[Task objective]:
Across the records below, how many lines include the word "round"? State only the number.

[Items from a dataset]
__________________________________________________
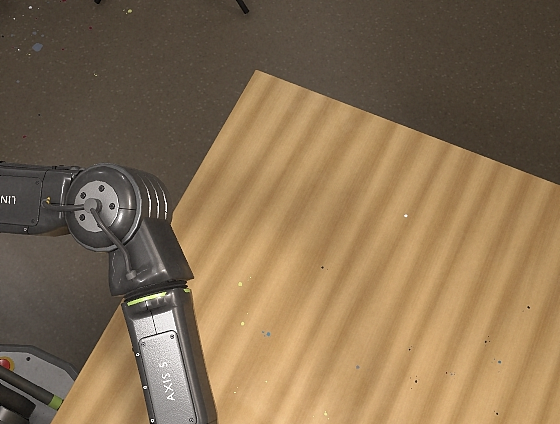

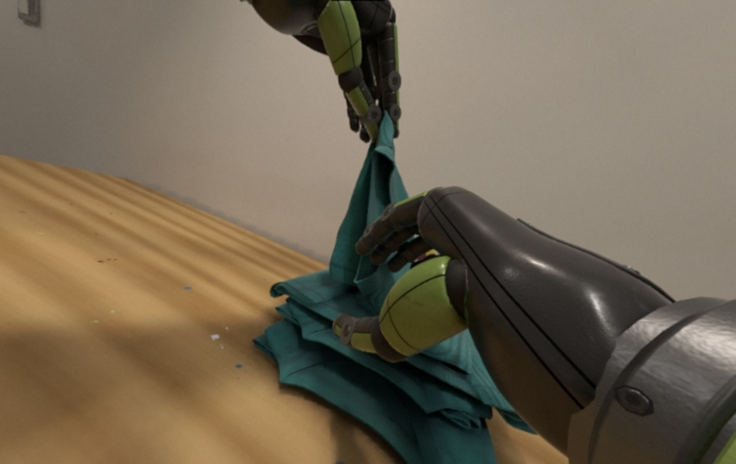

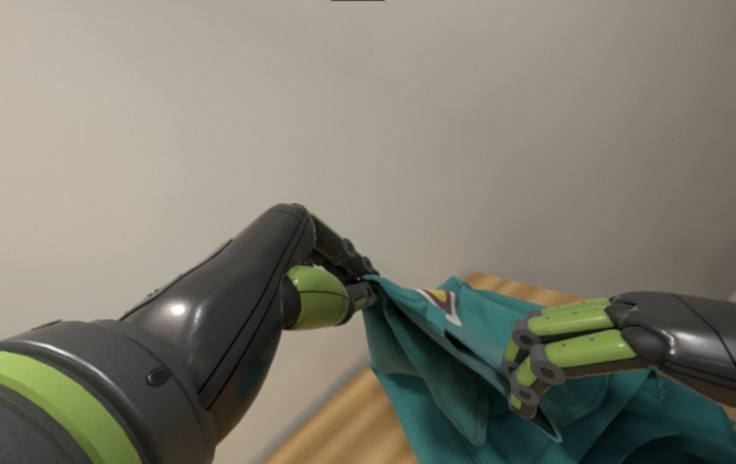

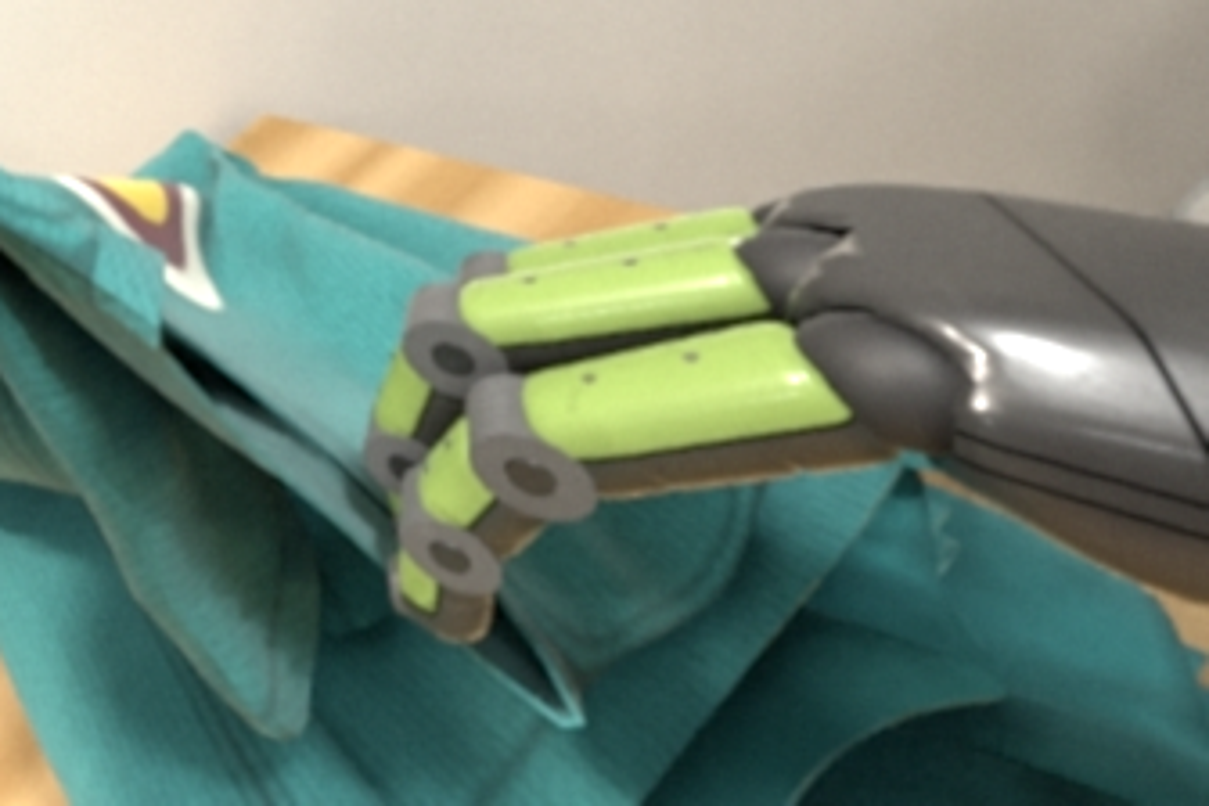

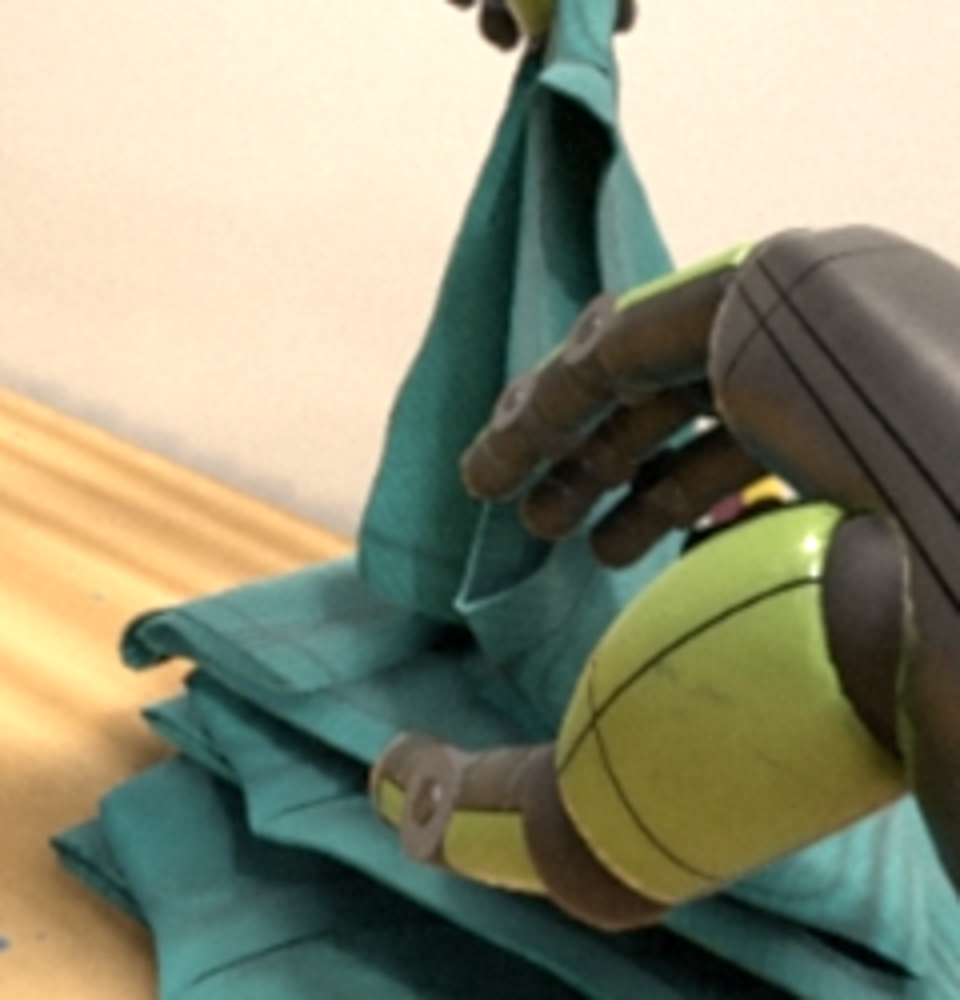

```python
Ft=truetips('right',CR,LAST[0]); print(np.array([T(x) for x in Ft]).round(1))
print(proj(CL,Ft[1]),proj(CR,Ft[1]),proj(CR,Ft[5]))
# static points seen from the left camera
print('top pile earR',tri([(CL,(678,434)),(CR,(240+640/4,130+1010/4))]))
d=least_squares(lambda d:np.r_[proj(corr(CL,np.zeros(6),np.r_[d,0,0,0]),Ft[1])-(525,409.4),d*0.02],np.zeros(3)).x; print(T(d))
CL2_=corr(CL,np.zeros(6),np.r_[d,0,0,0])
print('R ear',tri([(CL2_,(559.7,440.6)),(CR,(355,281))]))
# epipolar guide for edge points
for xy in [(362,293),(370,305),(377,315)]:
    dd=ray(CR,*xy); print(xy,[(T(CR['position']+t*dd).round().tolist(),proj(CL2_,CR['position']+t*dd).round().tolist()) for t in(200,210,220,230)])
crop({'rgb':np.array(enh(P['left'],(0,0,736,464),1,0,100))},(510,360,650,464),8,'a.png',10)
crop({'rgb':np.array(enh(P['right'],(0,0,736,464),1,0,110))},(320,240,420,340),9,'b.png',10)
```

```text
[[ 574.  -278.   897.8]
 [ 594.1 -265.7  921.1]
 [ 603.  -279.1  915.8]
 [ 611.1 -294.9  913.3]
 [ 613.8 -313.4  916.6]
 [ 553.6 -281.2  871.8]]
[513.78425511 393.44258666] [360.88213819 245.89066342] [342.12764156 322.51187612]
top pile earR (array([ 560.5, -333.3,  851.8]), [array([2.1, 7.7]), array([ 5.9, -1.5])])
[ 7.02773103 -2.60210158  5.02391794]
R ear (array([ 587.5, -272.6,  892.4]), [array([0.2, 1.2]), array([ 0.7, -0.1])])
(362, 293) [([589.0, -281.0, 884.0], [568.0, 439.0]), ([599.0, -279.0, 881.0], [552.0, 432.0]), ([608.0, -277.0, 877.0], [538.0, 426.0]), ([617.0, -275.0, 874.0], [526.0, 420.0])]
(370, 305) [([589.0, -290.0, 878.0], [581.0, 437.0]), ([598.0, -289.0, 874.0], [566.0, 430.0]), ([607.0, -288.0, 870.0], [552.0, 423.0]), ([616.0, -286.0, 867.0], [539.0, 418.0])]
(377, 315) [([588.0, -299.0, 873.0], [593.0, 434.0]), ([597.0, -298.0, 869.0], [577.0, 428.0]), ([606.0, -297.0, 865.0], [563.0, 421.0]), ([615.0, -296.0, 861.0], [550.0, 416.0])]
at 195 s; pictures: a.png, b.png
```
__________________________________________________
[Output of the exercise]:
2